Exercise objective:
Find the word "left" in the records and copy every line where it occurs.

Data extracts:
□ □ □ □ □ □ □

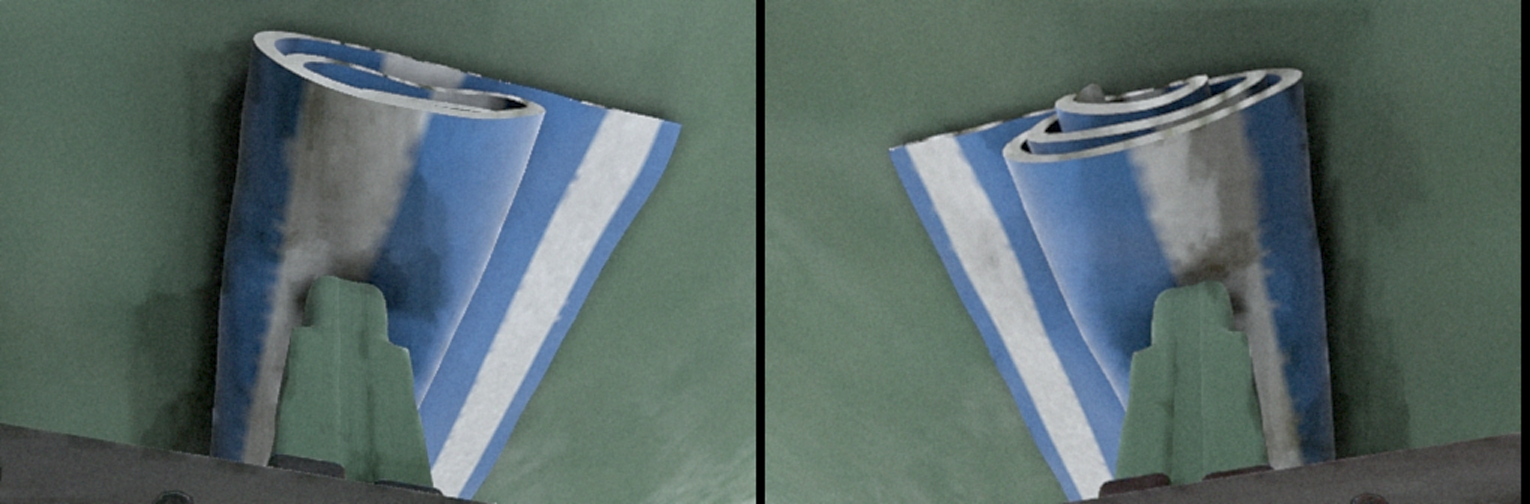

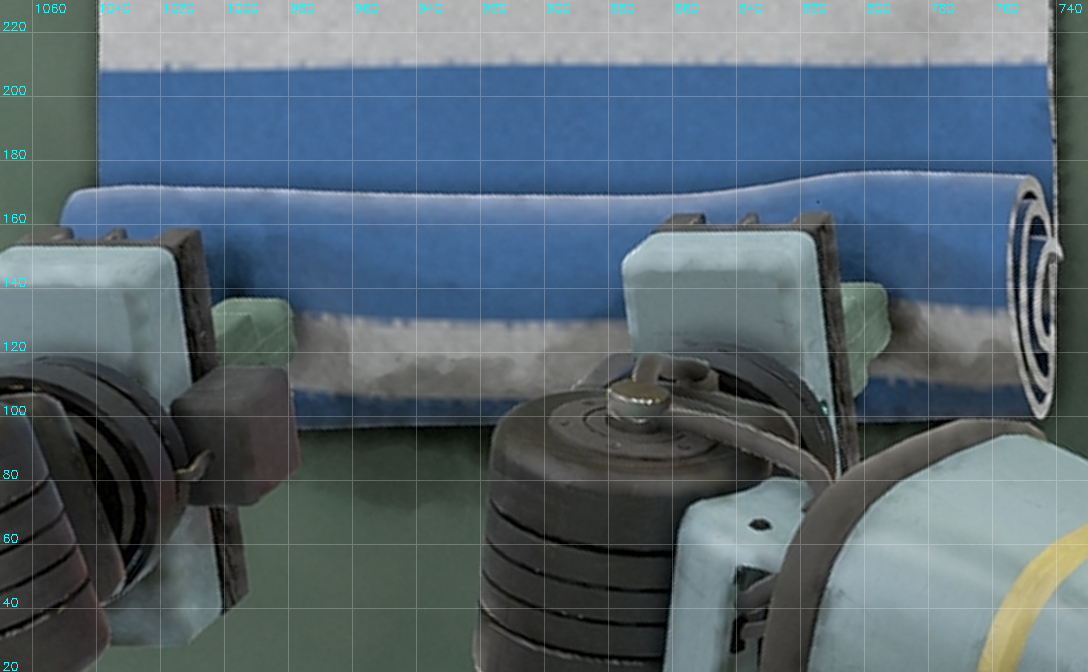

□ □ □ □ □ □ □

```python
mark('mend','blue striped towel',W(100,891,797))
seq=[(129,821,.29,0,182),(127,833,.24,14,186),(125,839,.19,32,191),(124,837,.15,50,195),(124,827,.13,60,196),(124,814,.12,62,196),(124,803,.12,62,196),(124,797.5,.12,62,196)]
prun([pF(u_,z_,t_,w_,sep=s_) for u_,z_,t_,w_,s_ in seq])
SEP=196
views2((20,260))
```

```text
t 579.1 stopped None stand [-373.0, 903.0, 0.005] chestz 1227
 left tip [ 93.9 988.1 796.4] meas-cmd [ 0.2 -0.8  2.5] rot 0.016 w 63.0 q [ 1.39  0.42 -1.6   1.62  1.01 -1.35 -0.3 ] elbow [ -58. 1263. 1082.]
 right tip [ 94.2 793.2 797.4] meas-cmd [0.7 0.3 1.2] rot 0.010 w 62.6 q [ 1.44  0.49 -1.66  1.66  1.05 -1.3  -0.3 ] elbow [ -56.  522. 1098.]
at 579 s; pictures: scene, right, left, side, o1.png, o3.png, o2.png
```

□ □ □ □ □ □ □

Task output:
 left tip [ 93.9 988.1 796.4] meas-cmd [ 0.2 -0.8  2.5] rot 0.016 w 63.0 q [ 1.39  0.42 -1.6   1.62  1.01 -1.35 -0.3 ] elbow [ -58. 1263. 1082.]
at 579 s; pictures: scene, right, left, side, o1.png, o3.png, o2.png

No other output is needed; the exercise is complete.